Keeping the backend in one place with Supabase meant the database, sign-in, and image storage were one system instead of three. Push to main, Vercel deploys. Generate a share link and anyone can see your list, no account needed. The unglamorous last stretch (the auth redirects, the access rules, the signed image URLs) was where most of the real work hid. But it's live, and you can make a list and send it to a friend.

Takeaways

My first vibe-coded app taught me the spec is the actual job.

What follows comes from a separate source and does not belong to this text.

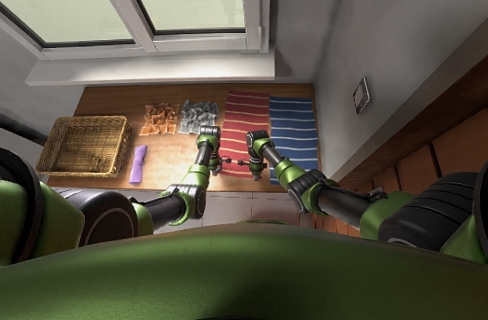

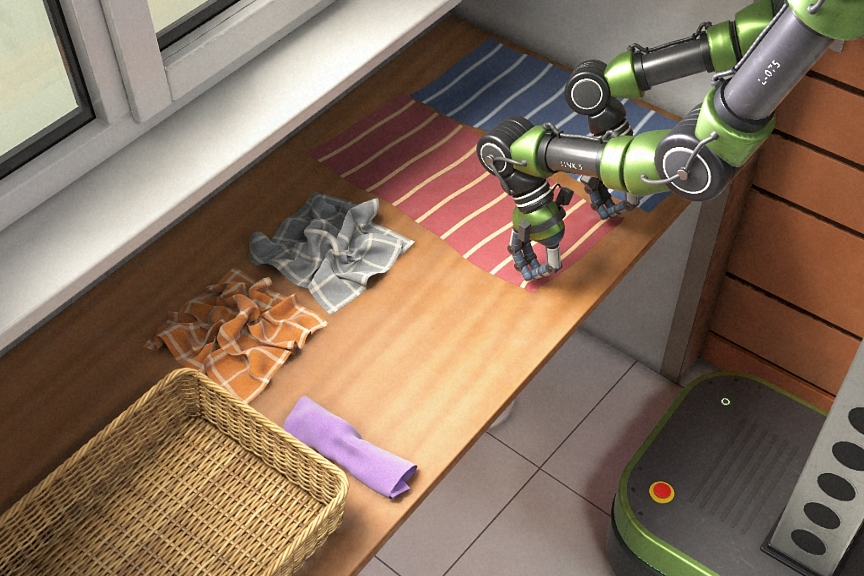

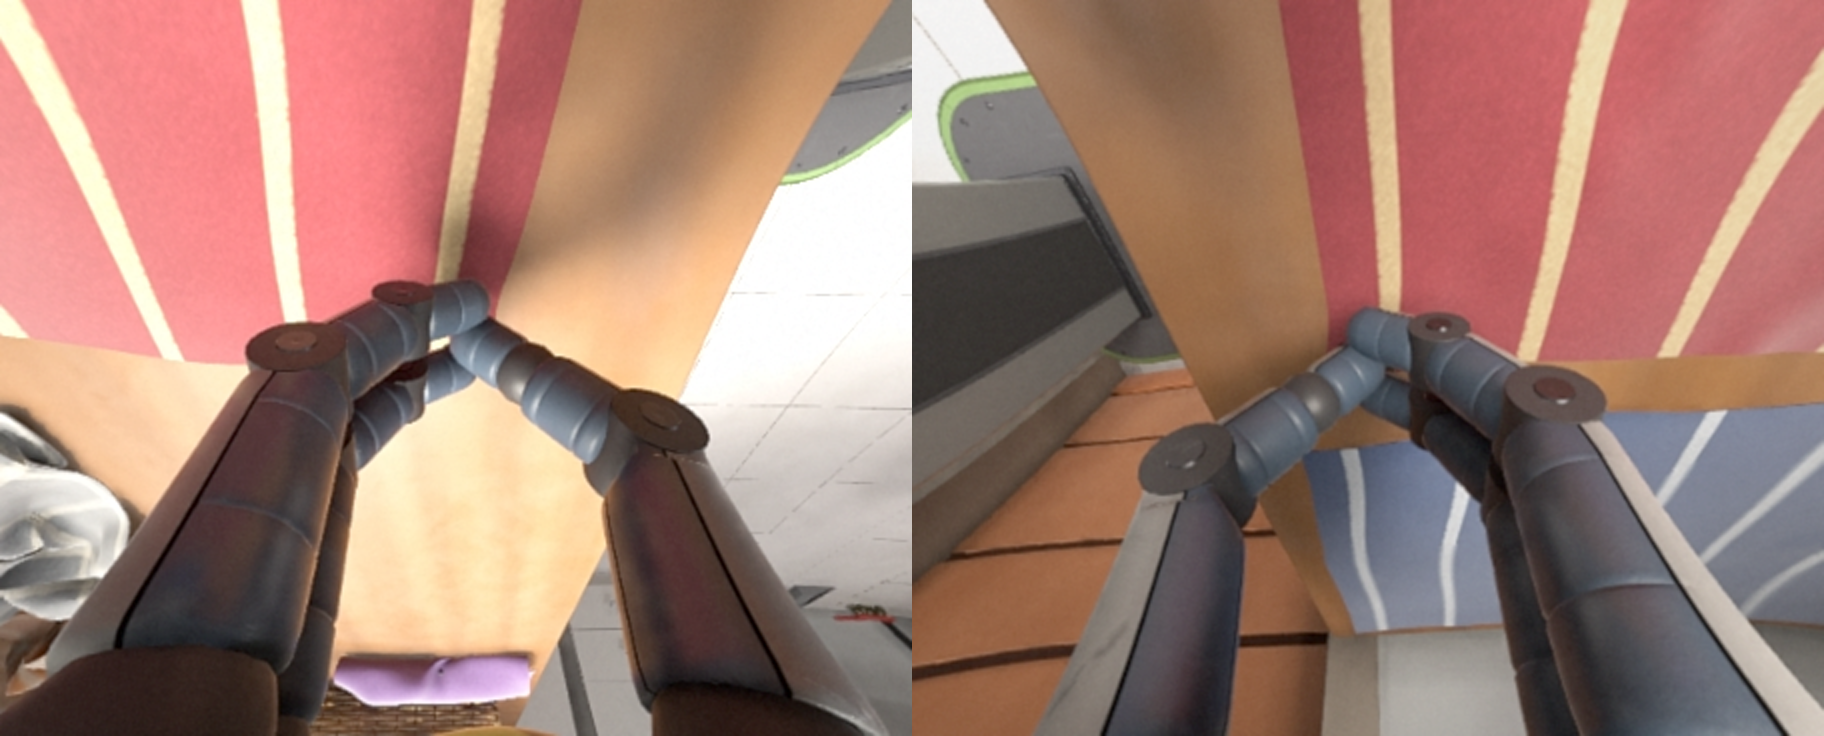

The lesson I'm keeping is that vibe coding rewards clarity, not speed. When I knew exactly what I wanted, the AI built exactly that. When I was fuzzy, it confidently built the wrong thing, fast. The product doc and the stack doc weren't busywork I did before the real work. They were the real work.

The other thing: a good constraint can be the whole product. StackTier is basically one opinion, a bell curve, turned into a button. I didn't need a hundred features. I needed one rule the tool wouldn't let you wiggle out of.

What I learned

  • Vibe coding works in proportion to how well you've specced. A tight product doc and a chosen stack up front let the AI move fast without wandering off.
  • Shipping is its own skill, separate from building. Auth flows, access rules, a domain, a deploy: the last stretch is quiet, and it's where things actually break.

Skills I picked up

  • Spec-first AI development: writing a product doc and a tech-stack doc precise enough for an AI agent to build against.
  • Shipping a full-stack app on Next.js and Supabase: Google sign-in, a Postgres database with row-level access rules, image storage, and deploys on Vercel.
  • Writing focused unit tests with Vitest for the one piece of logic I couldn't afford to get wrong.
  • Taking an idea all the way to a live, shareable product, on my own.